Lessons for Europe from Latin American De-Nationalization (Privatization) Programs (Lecture Delivered in Cyprus) by Jon Basil Utley

Latin America has led the way in de-nationalizing state industries. Chile was first and the consequences were an average 7% yearly growth in its economy, numbers previously believed impossible by world economists. By 1991 Mexico had transferred 750 out of 1155 state run businesses and 300 inefficient ones had been shut down. Only the giant PEMEX oil combine remains to be disposed of. In Argentina 200 companies were sold for 7.6 billion dollars and 8 billion of new investment had been committed to by the new owners. Brazil was slowest, but has been catching up fast. The consequences have been astounding economic growth and new stability, witnessed by Latin America's better than anticipated withstanding of the turmoil from the collapse of commodity prices caused by the Asian economic crisis. Following are the experiences of other nations, their objectives, methods and consequences of de-nationalizations, with particular attention to the question of jobs.

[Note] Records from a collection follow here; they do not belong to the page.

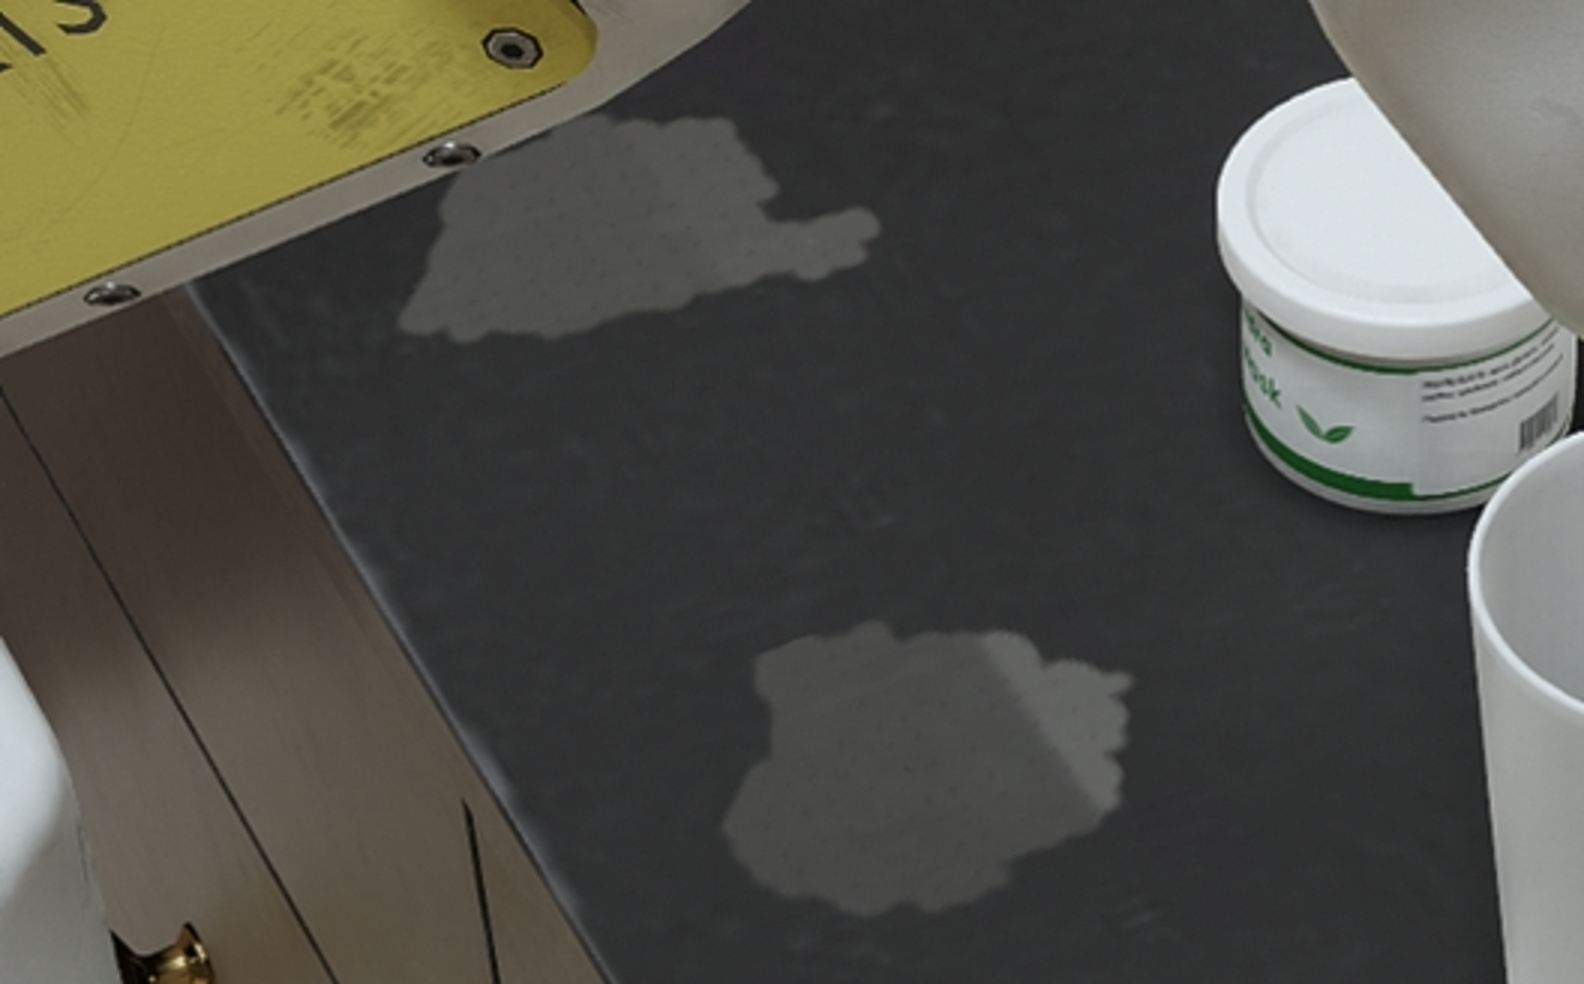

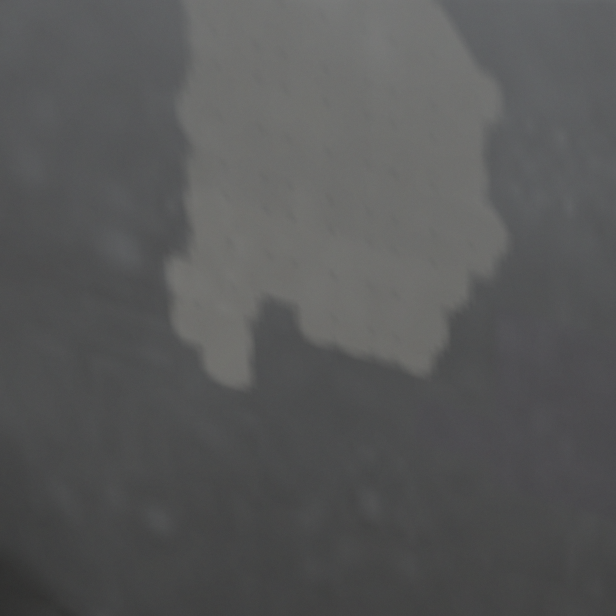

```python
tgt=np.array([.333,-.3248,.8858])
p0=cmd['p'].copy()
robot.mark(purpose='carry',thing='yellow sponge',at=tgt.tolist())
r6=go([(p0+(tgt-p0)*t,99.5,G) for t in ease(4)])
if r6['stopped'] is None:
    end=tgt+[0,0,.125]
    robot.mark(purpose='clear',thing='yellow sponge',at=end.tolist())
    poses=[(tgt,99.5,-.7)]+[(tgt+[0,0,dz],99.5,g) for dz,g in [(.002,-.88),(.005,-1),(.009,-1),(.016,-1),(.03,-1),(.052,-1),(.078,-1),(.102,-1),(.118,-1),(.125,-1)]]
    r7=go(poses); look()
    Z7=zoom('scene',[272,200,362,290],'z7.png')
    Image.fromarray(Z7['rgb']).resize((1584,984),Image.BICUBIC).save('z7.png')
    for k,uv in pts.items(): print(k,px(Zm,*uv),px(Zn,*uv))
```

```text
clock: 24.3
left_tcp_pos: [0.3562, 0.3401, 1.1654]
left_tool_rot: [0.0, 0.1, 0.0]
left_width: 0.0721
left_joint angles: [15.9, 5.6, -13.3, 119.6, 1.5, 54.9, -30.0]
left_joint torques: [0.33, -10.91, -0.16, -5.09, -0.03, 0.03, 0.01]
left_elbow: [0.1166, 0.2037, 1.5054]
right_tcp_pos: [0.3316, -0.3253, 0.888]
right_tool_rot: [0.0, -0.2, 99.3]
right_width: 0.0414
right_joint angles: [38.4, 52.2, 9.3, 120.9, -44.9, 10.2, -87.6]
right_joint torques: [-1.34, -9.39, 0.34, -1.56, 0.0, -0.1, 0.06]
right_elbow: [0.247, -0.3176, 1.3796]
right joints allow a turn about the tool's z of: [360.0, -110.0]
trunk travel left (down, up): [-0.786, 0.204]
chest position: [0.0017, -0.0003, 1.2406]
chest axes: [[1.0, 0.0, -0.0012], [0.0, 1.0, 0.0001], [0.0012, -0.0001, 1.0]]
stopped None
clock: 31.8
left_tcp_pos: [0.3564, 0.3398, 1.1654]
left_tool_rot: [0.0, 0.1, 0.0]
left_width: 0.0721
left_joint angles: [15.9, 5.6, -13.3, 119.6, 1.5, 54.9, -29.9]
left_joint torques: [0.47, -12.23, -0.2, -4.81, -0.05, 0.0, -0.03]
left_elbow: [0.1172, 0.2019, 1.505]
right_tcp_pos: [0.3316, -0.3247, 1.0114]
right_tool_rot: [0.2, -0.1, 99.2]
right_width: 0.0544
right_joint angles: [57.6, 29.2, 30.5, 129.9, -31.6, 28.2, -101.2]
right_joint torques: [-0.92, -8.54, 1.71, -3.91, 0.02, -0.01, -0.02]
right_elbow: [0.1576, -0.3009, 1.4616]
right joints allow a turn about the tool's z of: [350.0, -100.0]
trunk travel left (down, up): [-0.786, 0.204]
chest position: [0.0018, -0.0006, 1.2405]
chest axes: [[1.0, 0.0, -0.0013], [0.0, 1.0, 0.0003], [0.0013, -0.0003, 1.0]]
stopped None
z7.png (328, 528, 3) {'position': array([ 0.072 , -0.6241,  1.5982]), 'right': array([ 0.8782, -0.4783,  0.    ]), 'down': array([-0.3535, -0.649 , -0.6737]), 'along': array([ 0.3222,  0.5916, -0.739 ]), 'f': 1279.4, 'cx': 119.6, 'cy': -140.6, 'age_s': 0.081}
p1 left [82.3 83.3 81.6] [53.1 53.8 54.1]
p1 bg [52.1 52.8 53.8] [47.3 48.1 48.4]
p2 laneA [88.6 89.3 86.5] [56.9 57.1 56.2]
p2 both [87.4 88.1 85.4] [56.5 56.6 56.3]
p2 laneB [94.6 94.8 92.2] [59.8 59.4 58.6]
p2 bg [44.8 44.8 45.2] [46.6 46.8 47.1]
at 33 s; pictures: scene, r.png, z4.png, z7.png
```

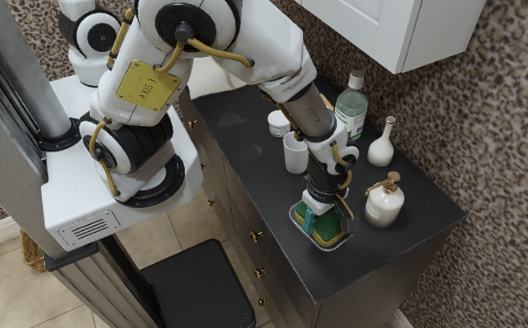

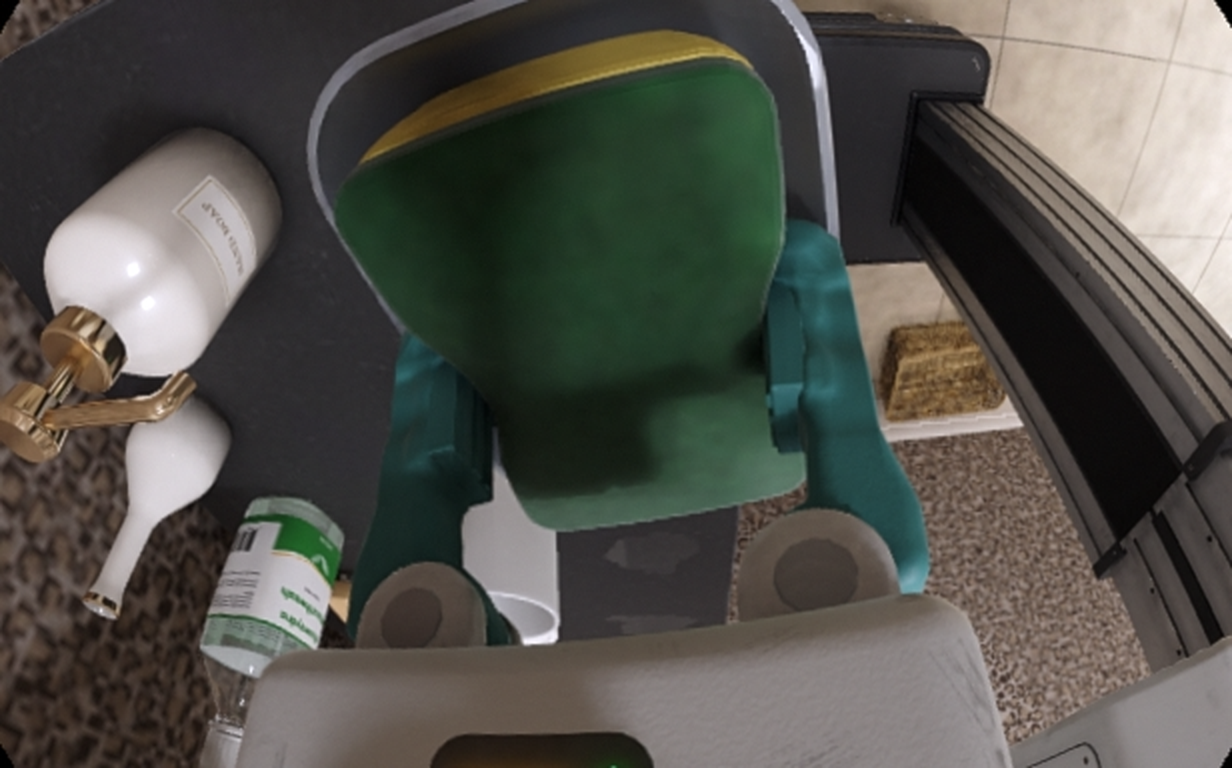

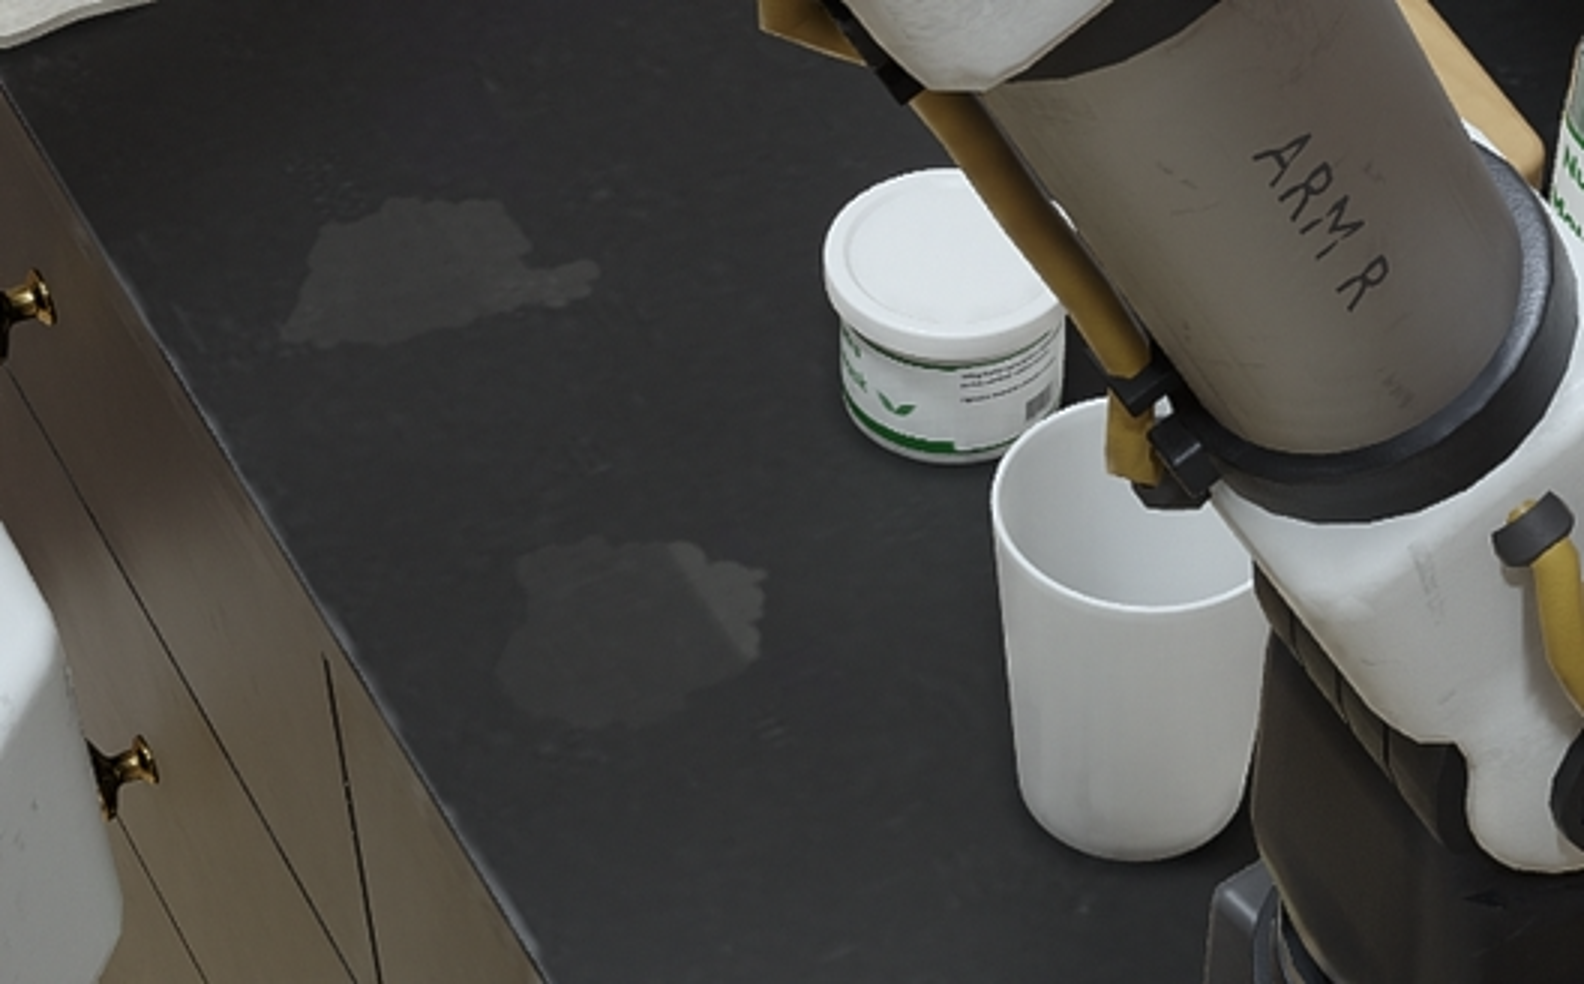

OBJECTIVES OF DE-NATIONALIZATION

Ways to de-nationalize depend upon final objectives. These should be analyzed and debated to gain national majority acceptance and understanding of the benefits for a whole nation. Especially is this true in a small, cohesive country whose citizenry should be very susceptible to arguments about how to make their economy stronger and richer by fostering the conditions for economic efficiency and growth. Objectives include:--

  1. Raising money for the government or finding new investment funds quickly--maximum, immediate sales prices may not bring the best long run benefits to an economy of even the highest final price. But they may be worth doing to provide quick needed capital for expansion or debt repayments or to get the process moving. For example, a loss ridden airline or public utility in need of fresh capital might more easily find a foreign buyer with money to execute a quick sales. This was done with airlines and telecommunications in Argentina and Peru. Also foreign investors may pay higher prices than locals because their cost of capital is less, or because they'll be more able to spread the risk among different nations or have resources to fight against future changes in the laws governing their investments.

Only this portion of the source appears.